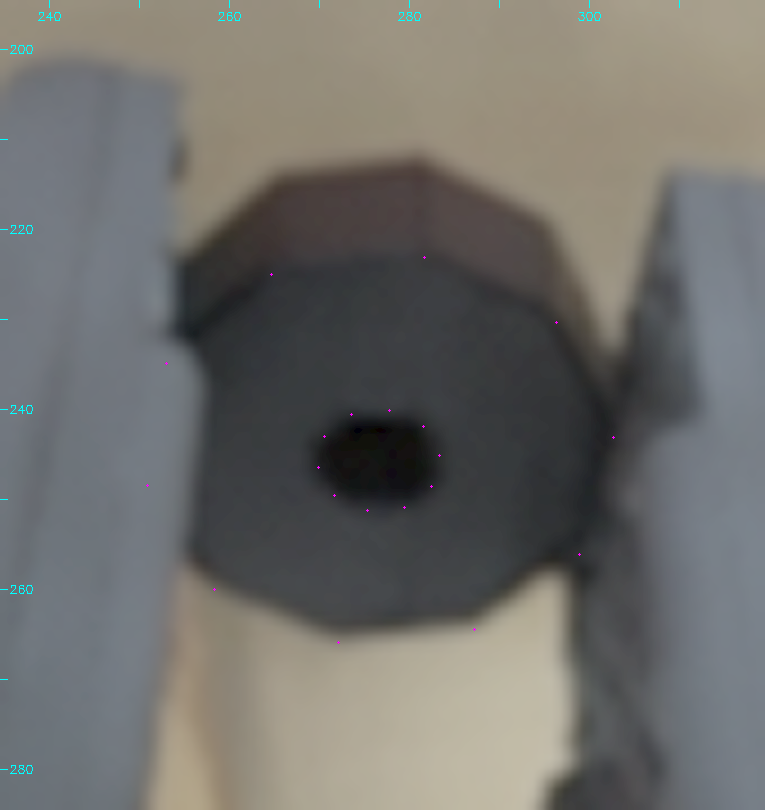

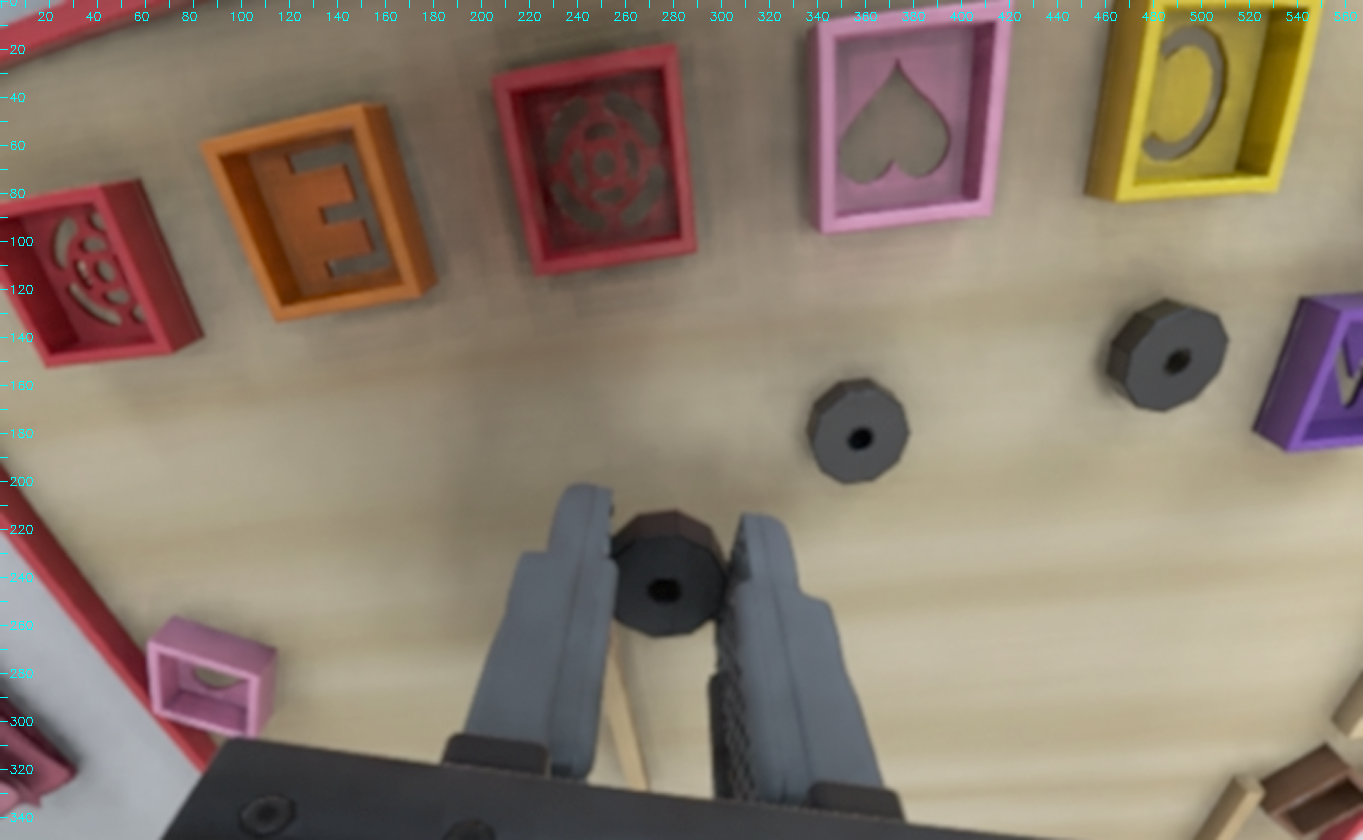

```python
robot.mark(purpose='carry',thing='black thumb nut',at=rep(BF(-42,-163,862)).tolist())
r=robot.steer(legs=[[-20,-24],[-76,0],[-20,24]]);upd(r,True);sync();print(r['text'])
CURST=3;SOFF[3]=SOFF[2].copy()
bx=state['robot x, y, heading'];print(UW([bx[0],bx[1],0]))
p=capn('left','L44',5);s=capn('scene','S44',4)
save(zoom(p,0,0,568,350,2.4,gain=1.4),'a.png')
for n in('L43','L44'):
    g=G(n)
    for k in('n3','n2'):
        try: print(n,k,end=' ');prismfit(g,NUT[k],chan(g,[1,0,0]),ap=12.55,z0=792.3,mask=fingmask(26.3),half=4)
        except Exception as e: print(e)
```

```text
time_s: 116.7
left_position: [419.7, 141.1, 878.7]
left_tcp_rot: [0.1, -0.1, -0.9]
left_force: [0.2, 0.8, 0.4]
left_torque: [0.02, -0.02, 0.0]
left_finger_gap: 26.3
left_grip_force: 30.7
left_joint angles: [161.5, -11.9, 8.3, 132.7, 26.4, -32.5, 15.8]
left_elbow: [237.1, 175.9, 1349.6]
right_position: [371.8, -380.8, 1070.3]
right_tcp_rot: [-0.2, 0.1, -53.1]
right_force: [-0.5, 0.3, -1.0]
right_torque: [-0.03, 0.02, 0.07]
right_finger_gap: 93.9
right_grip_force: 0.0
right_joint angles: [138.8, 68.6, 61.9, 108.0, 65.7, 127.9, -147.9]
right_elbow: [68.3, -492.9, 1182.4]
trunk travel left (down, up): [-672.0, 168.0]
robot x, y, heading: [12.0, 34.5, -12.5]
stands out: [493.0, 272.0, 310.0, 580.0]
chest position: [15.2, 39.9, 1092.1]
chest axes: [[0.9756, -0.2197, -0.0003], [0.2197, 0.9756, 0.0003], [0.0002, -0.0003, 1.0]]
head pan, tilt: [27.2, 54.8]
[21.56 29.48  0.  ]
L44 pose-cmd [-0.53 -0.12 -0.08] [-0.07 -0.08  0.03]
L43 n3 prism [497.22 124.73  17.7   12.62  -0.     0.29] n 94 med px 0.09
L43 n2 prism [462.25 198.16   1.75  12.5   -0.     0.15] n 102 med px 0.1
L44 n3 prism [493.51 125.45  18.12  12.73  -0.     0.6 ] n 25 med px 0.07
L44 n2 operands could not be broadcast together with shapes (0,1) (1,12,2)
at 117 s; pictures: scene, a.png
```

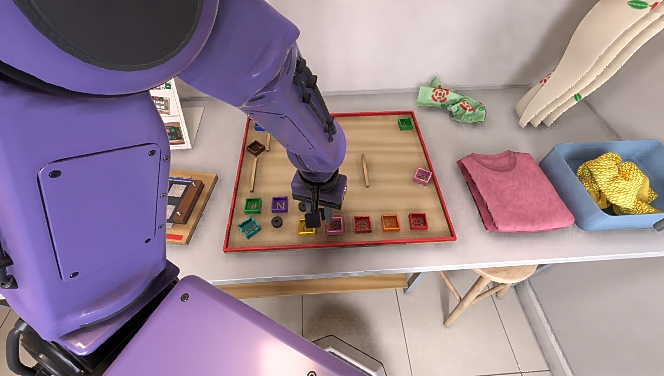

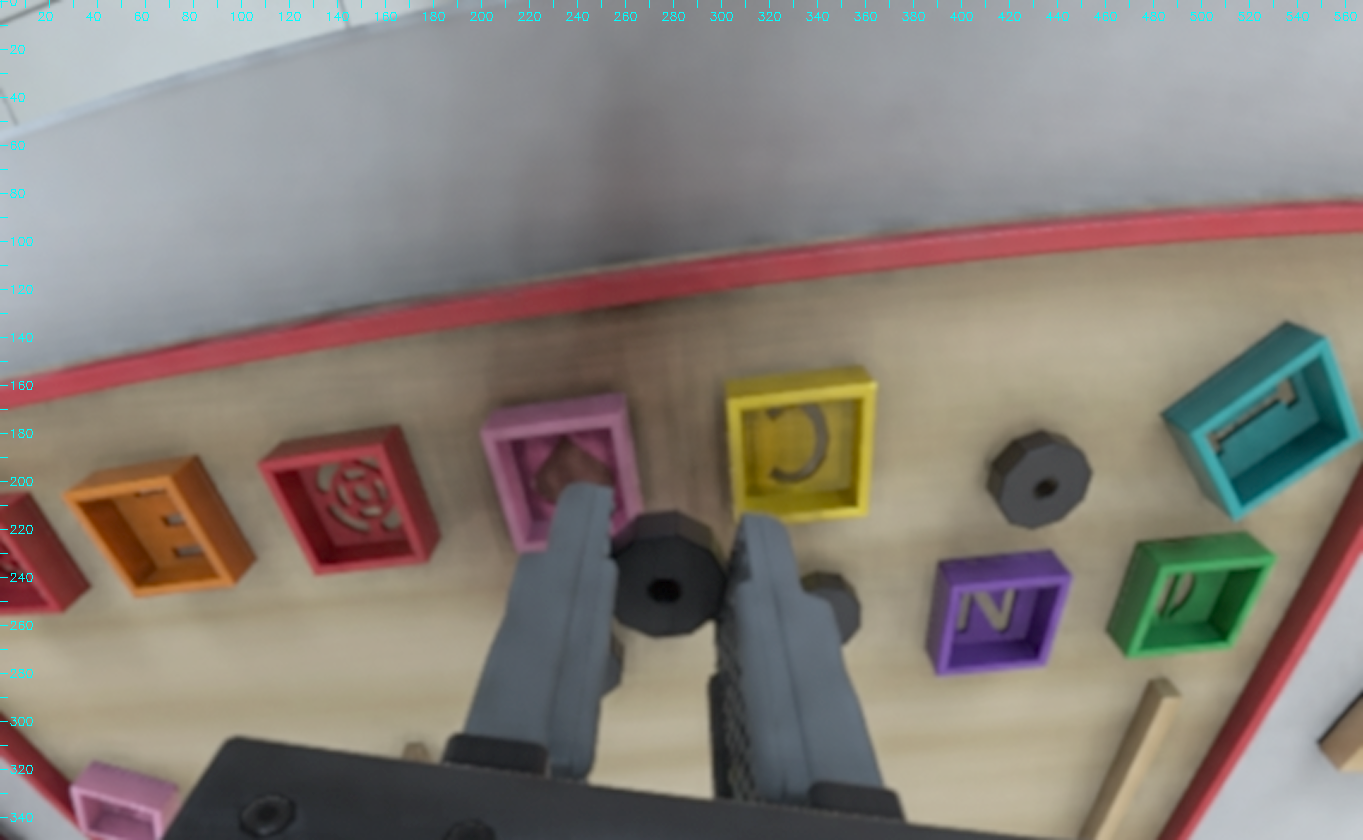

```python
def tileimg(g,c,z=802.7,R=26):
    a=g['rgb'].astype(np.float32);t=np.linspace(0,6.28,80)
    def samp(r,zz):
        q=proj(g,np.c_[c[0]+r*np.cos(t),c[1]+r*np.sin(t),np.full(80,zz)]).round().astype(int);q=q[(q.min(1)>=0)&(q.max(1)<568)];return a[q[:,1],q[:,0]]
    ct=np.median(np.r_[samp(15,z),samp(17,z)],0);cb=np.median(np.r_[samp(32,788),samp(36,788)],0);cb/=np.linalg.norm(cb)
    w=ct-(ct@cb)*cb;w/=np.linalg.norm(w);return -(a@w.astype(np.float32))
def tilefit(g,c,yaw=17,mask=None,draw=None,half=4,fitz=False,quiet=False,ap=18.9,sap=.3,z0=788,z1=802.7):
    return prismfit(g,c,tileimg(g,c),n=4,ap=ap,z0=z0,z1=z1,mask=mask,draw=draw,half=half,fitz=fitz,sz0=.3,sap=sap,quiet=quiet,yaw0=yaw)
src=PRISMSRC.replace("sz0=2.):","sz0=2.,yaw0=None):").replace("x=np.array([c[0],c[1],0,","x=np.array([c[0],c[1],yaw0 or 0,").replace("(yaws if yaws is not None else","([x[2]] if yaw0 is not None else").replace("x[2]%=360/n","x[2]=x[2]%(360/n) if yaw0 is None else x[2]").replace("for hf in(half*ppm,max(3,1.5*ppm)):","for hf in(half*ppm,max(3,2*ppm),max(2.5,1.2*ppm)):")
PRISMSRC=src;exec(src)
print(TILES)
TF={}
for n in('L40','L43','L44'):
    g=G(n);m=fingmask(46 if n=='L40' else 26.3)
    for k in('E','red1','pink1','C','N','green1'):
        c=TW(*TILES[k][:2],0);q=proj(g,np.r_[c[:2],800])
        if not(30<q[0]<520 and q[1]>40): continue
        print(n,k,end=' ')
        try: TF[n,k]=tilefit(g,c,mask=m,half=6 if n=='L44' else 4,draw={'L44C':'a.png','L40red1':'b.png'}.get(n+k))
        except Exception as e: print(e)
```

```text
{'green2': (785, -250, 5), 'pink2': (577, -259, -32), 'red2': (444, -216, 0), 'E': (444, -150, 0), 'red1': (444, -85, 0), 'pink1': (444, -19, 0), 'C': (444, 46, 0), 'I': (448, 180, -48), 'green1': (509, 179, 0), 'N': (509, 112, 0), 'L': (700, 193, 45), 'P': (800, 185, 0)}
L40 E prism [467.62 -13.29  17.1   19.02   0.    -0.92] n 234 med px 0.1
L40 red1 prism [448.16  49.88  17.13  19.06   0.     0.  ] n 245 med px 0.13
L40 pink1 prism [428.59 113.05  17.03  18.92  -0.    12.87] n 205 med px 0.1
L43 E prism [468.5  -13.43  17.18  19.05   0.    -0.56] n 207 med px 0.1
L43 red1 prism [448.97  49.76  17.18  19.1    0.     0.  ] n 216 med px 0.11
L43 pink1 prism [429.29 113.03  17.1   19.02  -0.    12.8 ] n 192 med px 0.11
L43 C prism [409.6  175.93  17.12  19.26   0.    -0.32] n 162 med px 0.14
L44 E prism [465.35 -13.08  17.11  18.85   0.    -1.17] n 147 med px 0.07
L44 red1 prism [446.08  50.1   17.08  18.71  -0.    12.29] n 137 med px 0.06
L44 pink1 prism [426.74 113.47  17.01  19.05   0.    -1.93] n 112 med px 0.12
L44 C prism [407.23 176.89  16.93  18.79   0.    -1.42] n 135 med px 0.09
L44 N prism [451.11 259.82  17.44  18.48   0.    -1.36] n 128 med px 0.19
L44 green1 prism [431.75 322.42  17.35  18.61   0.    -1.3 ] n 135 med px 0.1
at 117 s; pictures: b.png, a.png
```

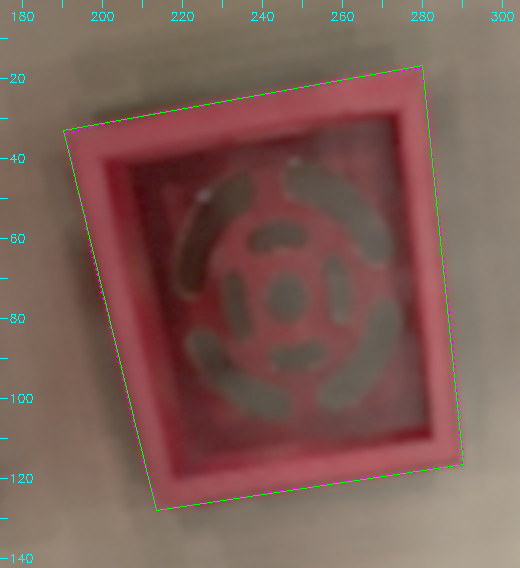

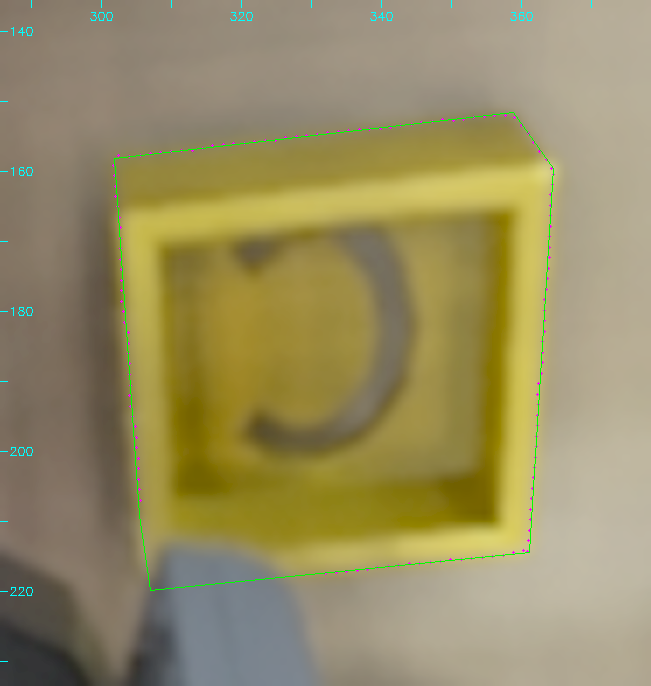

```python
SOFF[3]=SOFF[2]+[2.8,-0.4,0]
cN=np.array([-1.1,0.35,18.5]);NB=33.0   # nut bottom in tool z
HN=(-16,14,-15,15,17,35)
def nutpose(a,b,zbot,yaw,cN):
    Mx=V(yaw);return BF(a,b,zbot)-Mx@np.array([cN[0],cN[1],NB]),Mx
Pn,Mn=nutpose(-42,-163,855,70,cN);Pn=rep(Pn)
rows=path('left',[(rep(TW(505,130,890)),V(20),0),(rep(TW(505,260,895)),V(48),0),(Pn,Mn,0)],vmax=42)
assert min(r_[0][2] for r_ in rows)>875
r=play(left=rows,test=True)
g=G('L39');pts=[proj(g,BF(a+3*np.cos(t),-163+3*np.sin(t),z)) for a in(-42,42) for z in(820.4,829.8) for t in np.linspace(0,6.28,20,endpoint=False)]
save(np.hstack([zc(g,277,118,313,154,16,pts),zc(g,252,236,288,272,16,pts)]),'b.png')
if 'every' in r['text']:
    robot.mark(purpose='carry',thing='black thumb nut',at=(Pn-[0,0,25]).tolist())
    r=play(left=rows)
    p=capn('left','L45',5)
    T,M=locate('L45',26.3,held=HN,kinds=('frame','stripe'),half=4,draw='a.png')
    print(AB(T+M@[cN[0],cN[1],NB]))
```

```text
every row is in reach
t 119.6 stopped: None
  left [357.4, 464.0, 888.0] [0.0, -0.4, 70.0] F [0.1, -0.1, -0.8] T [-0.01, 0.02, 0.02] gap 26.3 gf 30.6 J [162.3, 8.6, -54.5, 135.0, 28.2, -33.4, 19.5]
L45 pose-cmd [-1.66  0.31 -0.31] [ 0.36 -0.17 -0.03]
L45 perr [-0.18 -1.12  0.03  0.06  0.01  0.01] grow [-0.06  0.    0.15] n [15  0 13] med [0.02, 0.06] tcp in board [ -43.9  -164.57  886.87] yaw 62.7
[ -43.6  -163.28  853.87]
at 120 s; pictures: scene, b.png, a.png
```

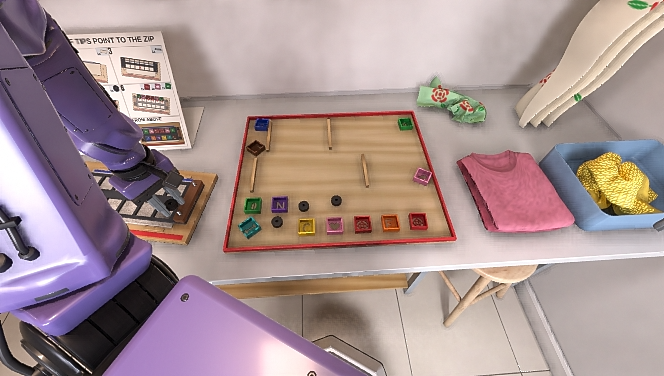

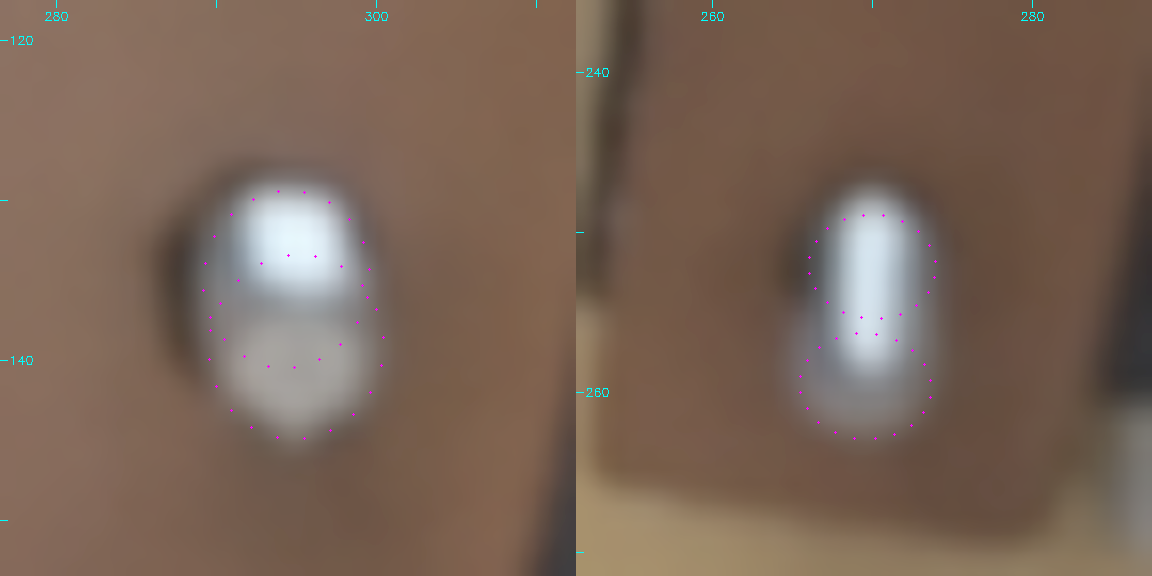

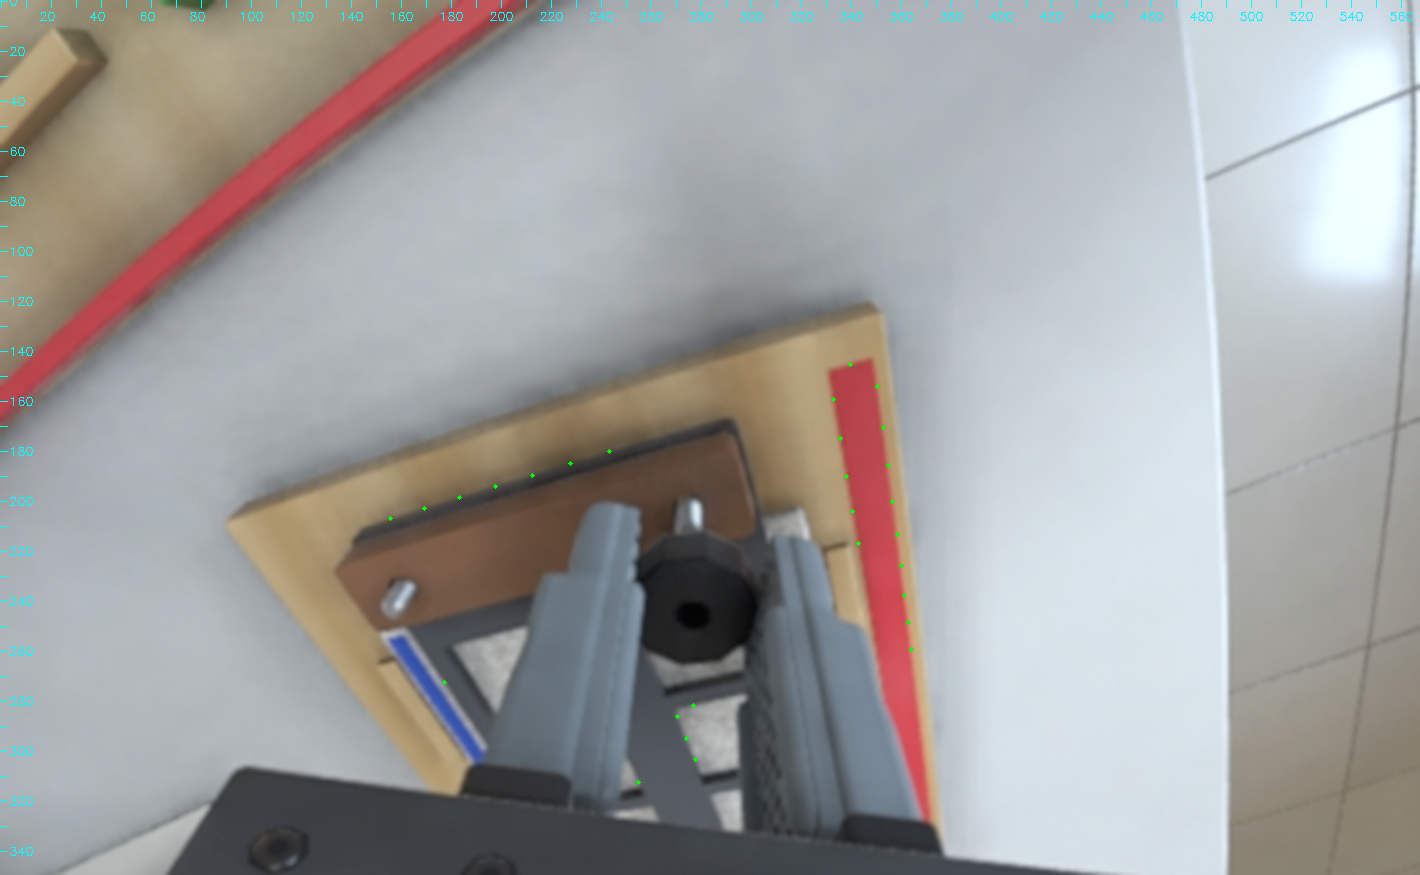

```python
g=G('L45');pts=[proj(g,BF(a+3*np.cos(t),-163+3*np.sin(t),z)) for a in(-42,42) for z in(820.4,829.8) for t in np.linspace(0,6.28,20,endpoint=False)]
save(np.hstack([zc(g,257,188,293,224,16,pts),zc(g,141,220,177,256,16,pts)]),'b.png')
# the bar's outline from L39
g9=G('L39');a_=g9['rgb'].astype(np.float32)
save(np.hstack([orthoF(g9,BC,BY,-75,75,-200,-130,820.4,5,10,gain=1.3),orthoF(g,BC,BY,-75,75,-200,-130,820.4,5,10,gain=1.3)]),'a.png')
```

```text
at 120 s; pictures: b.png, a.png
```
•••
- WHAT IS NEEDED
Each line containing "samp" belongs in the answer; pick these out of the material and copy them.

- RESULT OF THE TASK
    def samp(r,zz):
    ct=np.median(np.r_[samp(15,z),samp(17,z)],0);cb=np.median(np.r_[samp(32,788),samp(36,788)],0);cb/=np.linalg.norm(cb)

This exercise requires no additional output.